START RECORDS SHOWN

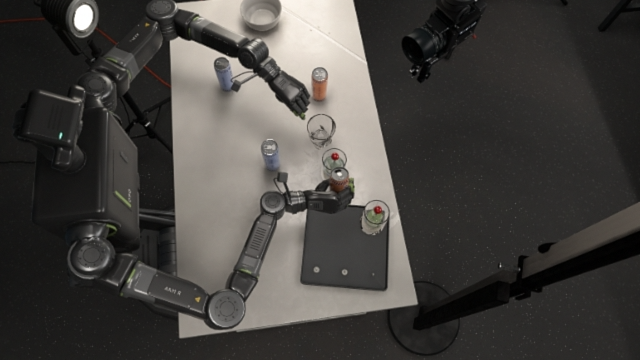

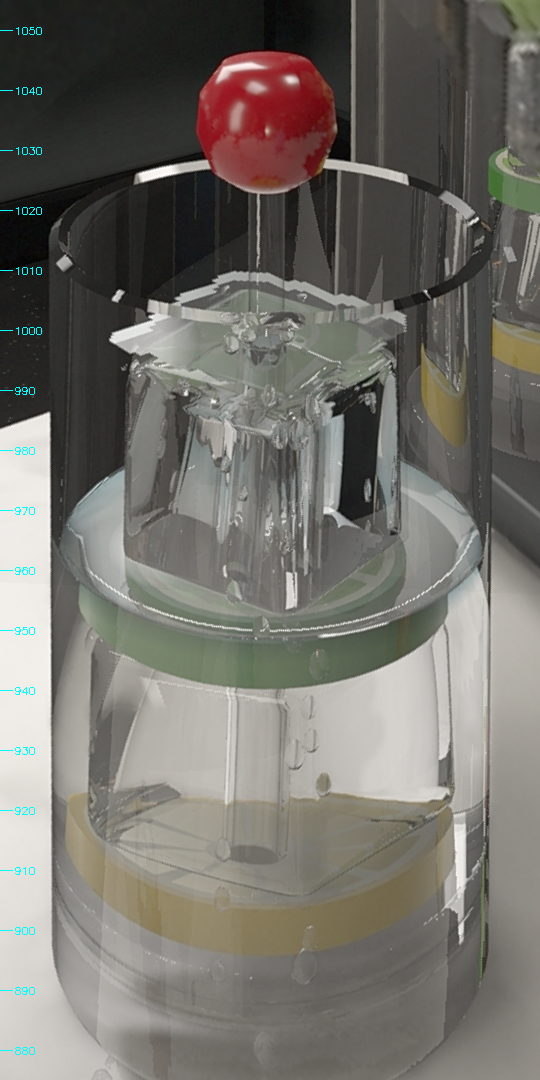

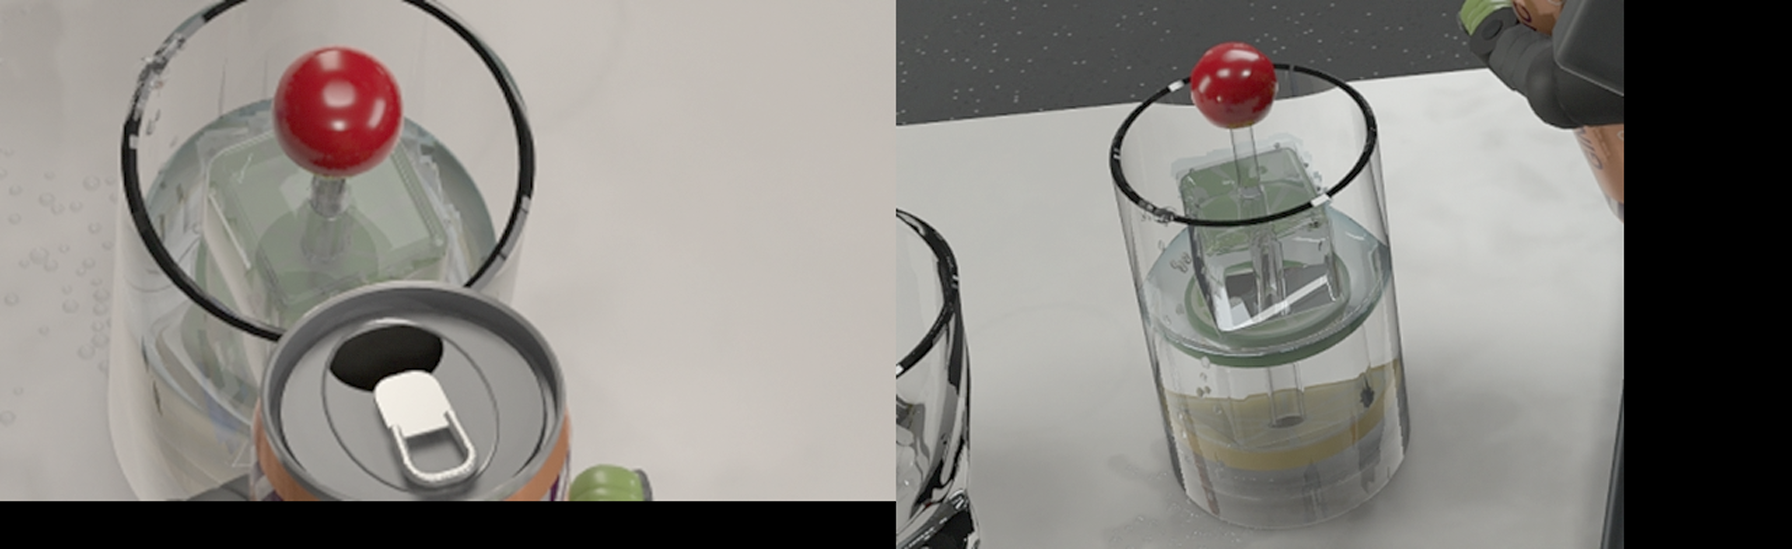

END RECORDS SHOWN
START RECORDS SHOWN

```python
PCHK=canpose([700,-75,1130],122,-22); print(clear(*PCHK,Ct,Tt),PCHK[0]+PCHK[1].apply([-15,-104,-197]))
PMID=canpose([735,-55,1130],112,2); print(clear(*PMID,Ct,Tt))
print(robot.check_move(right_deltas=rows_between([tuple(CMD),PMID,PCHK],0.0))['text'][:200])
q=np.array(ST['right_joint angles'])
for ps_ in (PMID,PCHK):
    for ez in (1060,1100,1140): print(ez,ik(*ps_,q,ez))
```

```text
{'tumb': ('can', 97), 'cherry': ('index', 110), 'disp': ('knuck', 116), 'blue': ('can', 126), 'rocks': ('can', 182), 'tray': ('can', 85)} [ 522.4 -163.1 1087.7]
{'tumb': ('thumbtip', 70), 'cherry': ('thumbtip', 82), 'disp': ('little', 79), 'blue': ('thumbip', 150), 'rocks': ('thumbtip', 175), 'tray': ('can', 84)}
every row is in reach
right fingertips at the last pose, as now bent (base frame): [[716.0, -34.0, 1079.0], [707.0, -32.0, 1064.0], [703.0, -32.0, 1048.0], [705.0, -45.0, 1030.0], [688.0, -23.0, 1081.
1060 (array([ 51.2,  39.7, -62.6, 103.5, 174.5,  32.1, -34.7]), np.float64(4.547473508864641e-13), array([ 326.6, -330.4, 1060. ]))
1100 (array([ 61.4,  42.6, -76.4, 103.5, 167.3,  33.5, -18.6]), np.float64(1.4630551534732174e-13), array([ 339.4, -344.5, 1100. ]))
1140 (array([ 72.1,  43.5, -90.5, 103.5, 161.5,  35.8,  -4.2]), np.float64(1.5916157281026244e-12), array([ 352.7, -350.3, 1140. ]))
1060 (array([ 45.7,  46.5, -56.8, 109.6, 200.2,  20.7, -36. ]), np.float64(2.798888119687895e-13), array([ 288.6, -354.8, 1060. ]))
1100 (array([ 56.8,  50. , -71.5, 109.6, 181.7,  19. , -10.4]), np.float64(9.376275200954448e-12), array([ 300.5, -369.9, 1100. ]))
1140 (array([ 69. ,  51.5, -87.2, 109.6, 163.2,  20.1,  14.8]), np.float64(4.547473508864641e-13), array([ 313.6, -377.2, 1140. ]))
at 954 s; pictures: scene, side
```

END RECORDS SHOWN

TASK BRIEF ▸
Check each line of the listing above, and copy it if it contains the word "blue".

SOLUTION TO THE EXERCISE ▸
{'tumb': ('can', 97), 'cherry': ('index', 110), 'disp': ('knuck', 116), 'blue': ('can', 126), 'rocks': ('can', 182), 'tray': ('can', 85)} [ 522.4 -163.1 1087.7]
{'tumb': ('thumbtip', 70), 'cherry': ('thumbtip', 82), 'disp': ('little', 79), 'blue': ('thumbip', 150), 'rocks': ('thumbtip', 175), 'tray': ('can', 84)}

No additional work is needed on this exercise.